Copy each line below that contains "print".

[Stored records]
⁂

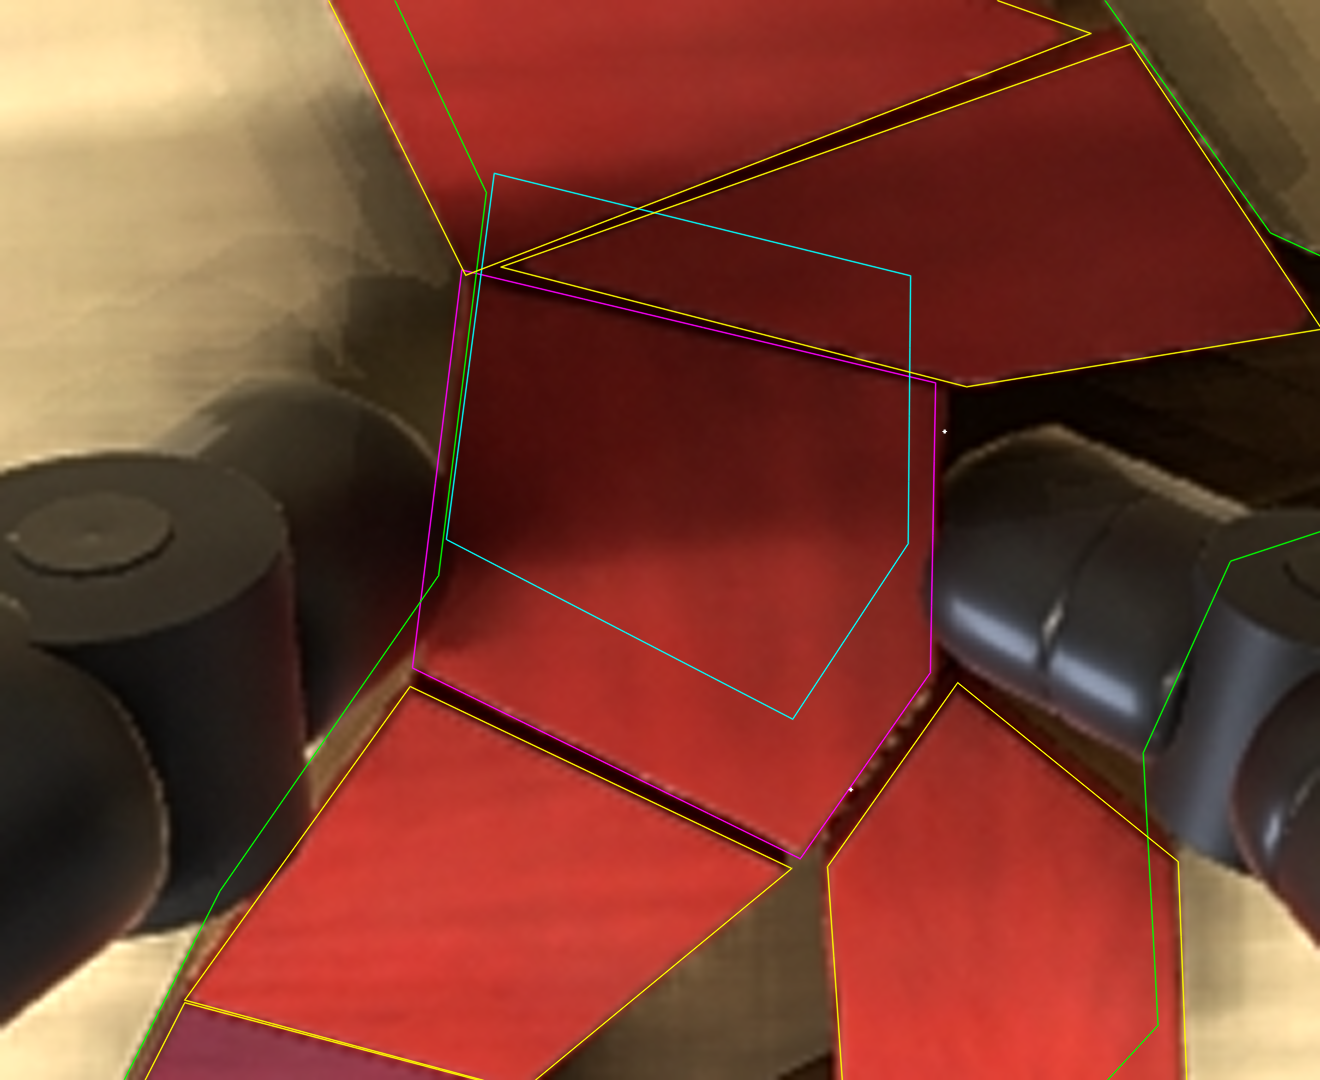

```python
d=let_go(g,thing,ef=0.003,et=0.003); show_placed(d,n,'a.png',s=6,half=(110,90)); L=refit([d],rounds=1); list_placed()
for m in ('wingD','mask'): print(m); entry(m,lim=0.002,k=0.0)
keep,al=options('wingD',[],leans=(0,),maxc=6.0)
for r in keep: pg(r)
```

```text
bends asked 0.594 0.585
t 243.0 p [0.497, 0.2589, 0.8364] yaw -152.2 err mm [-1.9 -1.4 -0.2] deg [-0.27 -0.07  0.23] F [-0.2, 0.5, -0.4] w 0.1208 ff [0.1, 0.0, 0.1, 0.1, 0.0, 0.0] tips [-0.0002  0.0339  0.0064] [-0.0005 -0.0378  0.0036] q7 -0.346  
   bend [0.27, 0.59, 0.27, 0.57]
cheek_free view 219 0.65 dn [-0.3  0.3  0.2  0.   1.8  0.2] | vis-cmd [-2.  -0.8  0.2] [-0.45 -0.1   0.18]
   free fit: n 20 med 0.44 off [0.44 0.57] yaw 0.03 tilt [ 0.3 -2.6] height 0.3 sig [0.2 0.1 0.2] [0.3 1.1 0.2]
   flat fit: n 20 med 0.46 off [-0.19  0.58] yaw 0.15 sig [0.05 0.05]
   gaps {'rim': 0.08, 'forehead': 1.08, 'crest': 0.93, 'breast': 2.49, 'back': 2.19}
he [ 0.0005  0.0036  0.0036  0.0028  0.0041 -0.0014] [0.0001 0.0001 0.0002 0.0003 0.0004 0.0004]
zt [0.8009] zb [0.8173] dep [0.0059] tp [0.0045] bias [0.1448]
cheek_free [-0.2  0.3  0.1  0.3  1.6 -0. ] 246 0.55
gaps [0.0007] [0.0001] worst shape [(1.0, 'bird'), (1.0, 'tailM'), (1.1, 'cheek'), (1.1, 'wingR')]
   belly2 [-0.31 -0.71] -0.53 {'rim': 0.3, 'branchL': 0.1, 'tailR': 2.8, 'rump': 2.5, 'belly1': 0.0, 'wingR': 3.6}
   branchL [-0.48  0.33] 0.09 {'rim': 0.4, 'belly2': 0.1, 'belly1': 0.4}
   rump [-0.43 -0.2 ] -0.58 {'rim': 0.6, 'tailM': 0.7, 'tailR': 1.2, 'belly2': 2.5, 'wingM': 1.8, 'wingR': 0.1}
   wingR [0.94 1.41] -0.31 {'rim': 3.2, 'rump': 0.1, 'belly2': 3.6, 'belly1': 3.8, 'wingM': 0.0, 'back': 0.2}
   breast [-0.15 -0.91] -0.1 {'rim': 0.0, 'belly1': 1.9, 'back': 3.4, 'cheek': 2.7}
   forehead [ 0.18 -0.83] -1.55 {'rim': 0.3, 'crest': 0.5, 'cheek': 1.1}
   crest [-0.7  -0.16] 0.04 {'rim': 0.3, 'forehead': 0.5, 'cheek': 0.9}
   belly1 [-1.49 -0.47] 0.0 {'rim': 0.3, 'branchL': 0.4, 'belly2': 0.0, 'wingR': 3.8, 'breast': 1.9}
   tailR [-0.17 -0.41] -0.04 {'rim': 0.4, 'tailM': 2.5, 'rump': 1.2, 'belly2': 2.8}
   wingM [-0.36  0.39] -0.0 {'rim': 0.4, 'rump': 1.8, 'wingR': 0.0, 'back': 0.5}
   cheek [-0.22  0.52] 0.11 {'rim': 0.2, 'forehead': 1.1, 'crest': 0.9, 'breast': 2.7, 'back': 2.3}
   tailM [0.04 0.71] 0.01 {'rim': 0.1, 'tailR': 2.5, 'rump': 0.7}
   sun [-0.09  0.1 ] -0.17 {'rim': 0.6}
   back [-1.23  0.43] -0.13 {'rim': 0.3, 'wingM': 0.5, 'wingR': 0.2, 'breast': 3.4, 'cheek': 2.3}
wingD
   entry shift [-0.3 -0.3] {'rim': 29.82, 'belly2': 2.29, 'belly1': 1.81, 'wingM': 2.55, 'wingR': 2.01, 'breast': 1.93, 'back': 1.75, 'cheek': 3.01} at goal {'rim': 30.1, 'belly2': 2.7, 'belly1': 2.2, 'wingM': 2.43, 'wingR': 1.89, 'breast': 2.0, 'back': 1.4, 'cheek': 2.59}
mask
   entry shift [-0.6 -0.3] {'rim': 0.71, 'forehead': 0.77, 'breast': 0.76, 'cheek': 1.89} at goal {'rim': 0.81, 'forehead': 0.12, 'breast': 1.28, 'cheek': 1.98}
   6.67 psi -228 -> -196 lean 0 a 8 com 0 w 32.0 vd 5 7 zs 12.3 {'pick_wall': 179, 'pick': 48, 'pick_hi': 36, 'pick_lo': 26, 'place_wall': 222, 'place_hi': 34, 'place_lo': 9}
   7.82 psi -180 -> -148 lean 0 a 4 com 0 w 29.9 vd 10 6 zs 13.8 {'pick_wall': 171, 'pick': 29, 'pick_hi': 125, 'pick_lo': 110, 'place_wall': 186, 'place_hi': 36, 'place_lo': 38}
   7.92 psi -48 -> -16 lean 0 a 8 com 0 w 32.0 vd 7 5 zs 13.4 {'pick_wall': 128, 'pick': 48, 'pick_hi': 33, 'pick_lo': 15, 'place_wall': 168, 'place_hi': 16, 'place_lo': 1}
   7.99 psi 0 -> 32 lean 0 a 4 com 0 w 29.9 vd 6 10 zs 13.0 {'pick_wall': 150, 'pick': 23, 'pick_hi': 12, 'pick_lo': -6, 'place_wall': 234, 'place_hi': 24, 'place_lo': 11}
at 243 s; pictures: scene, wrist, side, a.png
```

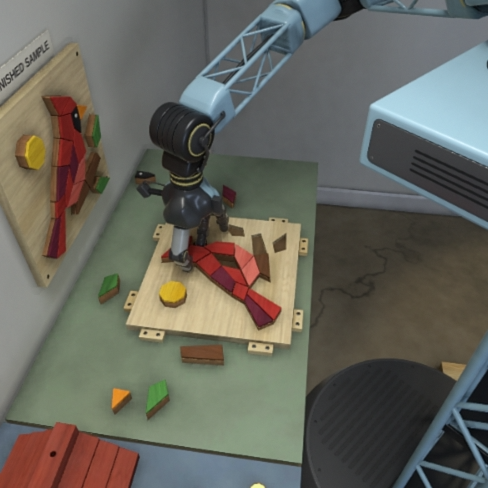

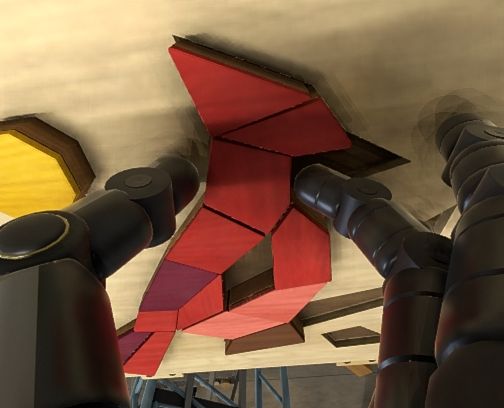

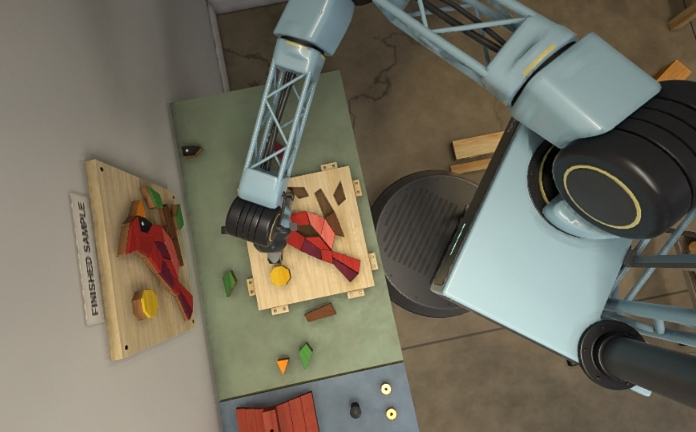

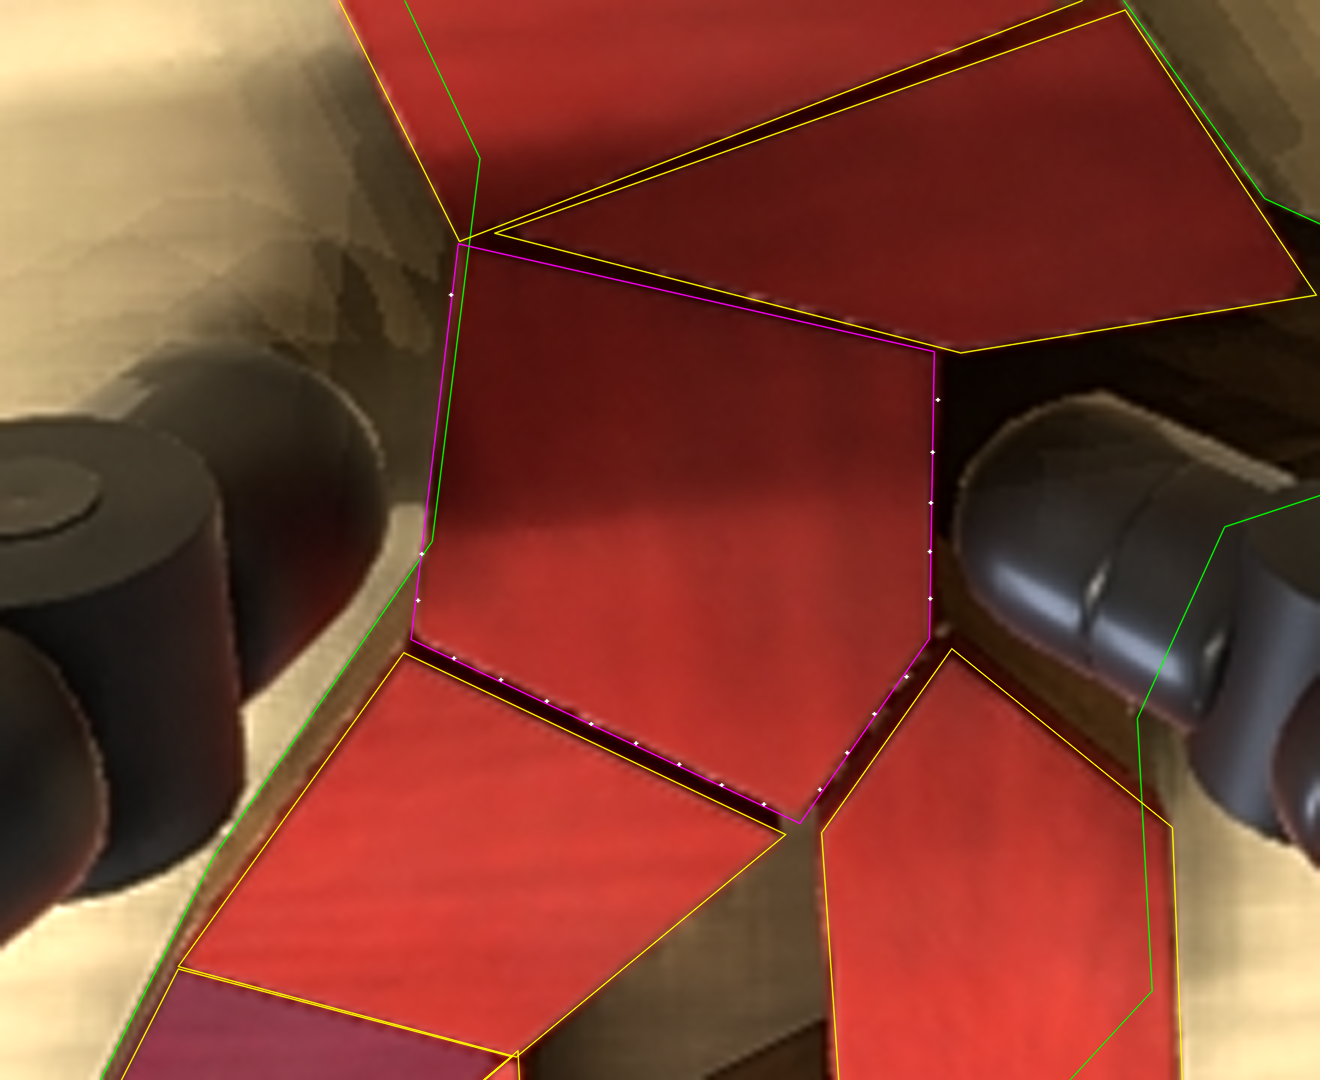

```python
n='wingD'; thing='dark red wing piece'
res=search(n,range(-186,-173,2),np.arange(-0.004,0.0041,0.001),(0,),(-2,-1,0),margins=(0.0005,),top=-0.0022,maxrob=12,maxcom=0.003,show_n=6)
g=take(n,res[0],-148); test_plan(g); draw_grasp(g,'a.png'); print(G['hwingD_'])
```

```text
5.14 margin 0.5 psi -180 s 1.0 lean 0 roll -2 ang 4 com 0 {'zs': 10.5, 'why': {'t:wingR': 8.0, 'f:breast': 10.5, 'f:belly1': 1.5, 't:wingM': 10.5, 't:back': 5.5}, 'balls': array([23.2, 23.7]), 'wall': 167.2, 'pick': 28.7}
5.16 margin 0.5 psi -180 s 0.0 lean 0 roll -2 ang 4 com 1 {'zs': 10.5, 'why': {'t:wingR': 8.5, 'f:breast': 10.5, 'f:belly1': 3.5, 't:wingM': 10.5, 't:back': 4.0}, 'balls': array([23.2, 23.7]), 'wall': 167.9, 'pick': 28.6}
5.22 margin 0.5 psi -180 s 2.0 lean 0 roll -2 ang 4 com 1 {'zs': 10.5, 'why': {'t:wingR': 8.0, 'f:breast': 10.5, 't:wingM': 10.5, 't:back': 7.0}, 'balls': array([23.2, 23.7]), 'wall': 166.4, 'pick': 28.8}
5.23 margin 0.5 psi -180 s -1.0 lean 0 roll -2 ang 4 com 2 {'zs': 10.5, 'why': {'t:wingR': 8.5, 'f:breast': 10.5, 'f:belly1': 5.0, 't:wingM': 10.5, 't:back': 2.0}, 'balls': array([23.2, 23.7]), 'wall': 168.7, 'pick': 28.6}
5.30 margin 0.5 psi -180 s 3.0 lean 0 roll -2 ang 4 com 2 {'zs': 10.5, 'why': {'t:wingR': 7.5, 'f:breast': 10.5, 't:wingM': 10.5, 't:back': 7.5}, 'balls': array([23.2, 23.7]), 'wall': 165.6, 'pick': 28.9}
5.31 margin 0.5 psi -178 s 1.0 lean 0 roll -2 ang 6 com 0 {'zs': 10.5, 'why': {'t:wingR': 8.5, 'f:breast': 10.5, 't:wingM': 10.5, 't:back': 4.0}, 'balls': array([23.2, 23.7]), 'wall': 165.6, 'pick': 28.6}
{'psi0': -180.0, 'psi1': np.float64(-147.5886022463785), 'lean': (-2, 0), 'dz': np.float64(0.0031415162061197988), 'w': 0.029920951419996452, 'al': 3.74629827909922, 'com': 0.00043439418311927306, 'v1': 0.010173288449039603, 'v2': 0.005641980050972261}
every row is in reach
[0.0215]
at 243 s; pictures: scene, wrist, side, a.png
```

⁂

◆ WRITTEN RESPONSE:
for m in ('wingD','mask'): print(m); entry(m,lim=0.002,k=0.0)
g=take(n,res[0],-148); test_plan(g); draw_grasp(g,'a.png'); print(G['hwingD_'])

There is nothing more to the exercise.